The crucial component of the gate is the joint state of the auxiliary modes (2). The ideal resource state can be approached only asymptotically, which is a feature these states share with the quadrature squeezed states. The exact role of this resource state becomes apparent when we describe the operation in the Heisenberg picture.

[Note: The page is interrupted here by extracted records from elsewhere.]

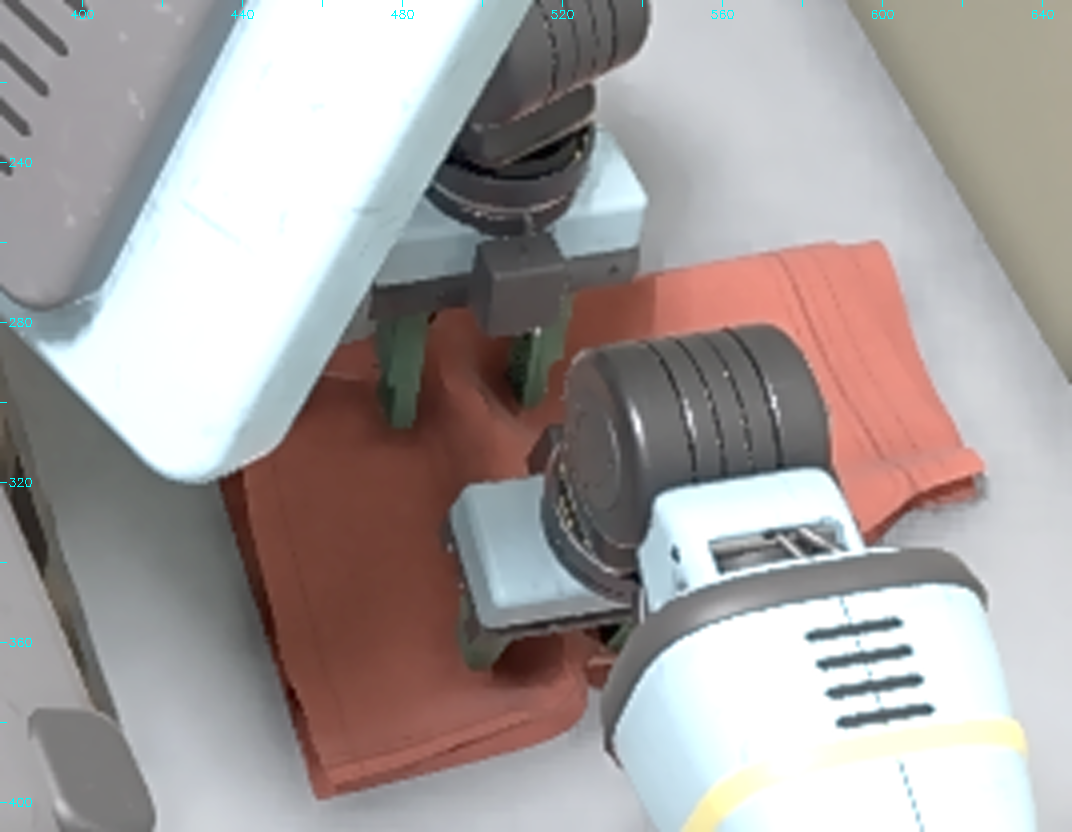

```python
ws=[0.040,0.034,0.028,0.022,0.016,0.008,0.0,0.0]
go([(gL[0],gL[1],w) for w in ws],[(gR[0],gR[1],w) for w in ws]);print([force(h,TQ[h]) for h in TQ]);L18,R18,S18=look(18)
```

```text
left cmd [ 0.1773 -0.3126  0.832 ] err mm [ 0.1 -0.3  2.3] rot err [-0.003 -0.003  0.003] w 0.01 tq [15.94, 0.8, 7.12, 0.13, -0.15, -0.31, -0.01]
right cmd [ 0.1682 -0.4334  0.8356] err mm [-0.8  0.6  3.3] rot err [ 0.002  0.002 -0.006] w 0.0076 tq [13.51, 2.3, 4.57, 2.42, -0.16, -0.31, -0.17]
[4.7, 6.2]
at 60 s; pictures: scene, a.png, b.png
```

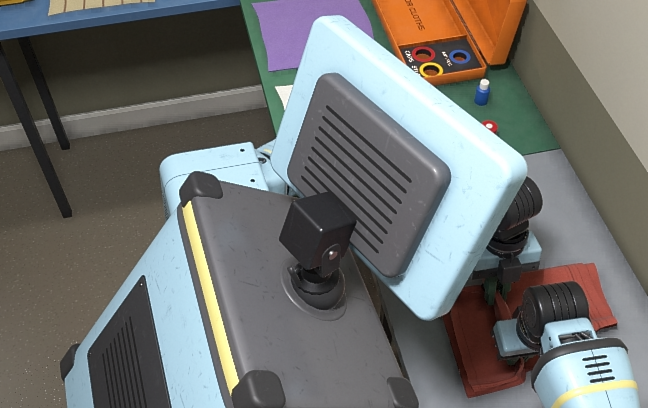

For the interaction Hamiltonian $V({\hat{x}}_{1},\,\cdots ,\,{\hat{x}}_{N})$ the quadrature operators of the target modes are supposed to evolve as:

$$\begin{eqnarray}&&{\hat{x}}_{j}\to {\hat{x}}_{j},\quad {\hat{p}}_{j}\to {\hat{p}}_{j}-\displaystyle \frac{\partial }{\partial {\hat{x}}_{j}}V({\hat{x}}_{1},\,\cdots ,\,{\hat{x}}_{N}).\end{eqnarray} \tag{ 8 }$$

In the measurement induced scheme, the non-demolition nature of the QSG ensures the desired preservation of the ${\hat{x}}_{T}$ operators, while the ${\hat{p}}_{T}$ operators evolve into $\hat{p}{{\prime} }_{T,j}={\hat{p}}_{T,j}+{\hat{p}}_{A,j}$. The corrective feed-forward now relies on transforming the ${\hat{p}}_{T}$ quadratures by applying the unitary operator (6):

$$\begin{eqnarray}\begin{array}{rcl}\hat{p}{{\prime\prime} }_{T,j} & = & \hat{p}{{\prime} }_{T,j}+\displaystyle \frac{\partial }{\partial {\hat{x}}_{T,j}}F({\hat{x}}_{T,1},\,\cdots ,\,{\hat{x}}_{T,N};{q}_{1},\,\cdots ,\,{q}_{N})\\ & = & {\hat{p}}_{T,j}-\displaystyle \frac{\partial }{\partial {\hat{x}}_{T,j}}V({\hat{x}}_{T,1},\,\cdots ,\,{\hat{x}}_{T,N})+{\hat{p}}_{A,j}+\displaystyle \frac{\partial }{\partial {\hat{x}}_{A,j}}V({\hat{x}}_{A,1},\,\cdots ,\,{\hat{x}}_{A,N}).\end{array}\end{eqnarray} \tag{ 9 }$$

Here ${q}_{j}={\hat{x}}_{A,j}-{\hat{x}}_{T,j}$ are the measured values and we can see that the quadratures are transformed in the manner we desire but the imperfect ancilla contributes by N noise terms, one for each of the modes. Fortunately these noise terms commute and their variances can be, in principle, simultaneously reduced to zero, which is exactly the case of the ideal state (2). Complete removal of the noise terms requires states with infinite energy and thus can be accomplished only asymptotically. This is the long term goal. However, for the short term experimental tests we need to find states which, under feasible and realistic constraints, minimize the variances of these operators and thus produce a high order nonlinear squeezed and entangled states suitable for implementing the operations with a better-then-Gaussian performance.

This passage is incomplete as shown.